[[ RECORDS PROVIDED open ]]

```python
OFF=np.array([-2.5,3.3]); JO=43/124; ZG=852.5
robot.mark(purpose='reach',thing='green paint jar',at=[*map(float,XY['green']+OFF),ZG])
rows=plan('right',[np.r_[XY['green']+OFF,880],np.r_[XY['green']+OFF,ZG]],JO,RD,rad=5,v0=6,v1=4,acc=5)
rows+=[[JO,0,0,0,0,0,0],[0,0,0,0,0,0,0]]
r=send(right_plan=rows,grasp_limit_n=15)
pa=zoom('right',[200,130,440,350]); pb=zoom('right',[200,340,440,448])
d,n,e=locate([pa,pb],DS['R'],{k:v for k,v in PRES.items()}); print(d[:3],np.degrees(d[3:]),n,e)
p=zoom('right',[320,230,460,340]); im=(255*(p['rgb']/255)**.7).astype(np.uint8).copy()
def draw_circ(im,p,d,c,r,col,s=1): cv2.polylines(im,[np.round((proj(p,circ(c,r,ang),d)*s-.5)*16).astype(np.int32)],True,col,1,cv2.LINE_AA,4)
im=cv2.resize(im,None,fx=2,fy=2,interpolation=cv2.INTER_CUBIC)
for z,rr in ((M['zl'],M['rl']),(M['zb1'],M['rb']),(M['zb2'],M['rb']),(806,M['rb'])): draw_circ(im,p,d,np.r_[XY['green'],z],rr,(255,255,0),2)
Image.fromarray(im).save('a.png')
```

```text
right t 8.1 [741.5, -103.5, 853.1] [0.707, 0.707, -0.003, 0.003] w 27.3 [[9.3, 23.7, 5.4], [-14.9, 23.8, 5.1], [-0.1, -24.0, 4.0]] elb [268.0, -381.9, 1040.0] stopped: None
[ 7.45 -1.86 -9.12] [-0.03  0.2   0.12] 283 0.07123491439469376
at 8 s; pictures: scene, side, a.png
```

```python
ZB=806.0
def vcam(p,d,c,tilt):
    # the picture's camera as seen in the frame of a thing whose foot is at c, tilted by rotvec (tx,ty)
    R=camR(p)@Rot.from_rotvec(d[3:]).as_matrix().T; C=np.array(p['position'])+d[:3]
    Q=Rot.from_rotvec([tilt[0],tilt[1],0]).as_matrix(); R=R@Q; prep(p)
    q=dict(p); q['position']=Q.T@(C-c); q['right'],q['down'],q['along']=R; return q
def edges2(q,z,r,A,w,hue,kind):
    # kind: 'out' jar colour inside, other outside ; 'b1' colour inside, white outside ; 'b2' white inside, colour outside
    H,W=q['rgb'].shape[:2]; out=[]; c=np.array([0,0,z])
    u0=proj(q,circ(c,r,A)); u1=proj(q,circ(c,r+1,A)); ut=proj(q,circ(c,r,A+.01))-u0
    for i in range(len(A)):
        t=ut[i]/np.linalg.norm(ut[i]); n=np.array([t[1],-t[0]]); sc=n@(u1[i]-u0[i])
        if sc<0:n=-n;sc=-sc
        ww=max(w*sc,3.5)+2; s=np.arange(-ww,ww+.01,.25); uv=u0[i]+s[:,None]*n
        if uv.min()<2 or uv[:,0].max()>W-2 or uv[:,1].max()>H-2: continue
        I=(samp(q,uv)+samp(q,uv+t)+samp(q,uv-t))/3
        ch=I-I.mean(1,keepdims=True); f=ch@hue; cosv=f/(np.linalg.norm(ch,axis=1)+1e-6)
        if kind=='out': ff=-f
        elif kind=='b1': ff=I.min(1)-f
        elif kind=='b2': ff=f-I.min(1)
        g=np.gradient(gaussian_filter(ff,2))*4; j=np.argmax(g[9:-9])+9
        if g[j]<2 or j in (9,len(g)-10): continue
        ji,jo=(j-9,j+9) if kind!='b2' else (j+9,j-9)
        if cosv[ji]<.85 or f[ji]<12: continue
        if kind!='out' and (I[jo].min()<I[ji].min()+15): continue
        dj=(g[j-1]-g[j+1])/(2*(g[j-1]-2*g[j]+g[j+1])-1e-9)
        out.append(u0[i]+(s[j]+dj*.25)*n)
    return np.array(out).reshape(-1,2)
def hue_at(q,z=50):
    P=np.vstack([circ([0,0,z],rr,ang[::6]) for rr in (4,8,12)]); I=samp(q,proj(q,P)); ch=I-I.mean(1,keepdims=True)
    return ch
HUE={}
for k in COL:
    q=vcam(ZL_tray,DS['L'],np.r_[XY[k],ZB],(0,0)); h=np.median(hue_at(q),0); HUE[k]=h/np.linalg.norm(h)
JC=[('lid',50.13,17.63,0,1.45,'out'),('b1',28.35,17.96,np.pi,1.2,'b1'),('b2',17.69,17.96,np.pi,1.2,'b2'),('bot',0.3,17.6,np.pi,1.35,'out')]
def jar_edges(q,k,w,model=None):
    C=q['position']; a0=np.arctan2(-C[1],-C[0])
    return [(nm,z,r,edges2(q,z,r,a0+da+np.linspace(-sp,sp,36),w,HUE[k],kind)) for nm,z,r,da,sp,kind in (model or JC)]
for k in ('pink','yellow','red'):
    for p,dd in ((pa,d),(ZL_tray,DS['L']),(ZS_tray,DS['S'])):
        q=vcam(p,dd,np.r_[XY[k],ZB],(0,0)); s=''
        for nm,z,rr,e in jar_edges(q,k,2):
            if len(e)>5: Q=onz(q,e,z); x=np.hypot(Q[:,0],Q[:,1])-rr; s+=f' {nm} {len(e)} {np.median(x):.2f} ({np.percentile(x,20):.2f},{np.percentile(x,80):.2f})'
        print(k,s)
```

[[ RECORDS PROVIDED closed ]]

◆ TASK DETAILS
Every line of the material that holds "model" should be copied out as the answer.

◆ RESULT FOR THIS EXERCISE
def jar_edges(q,k,w,model=None):
    return [(nm,z,r,edges2(q,z,r,a0+da+np.linspace(-sp,sp,36),w,HUE[k],kind)) for nm,z,r,da,sp,kind in (model or JC)]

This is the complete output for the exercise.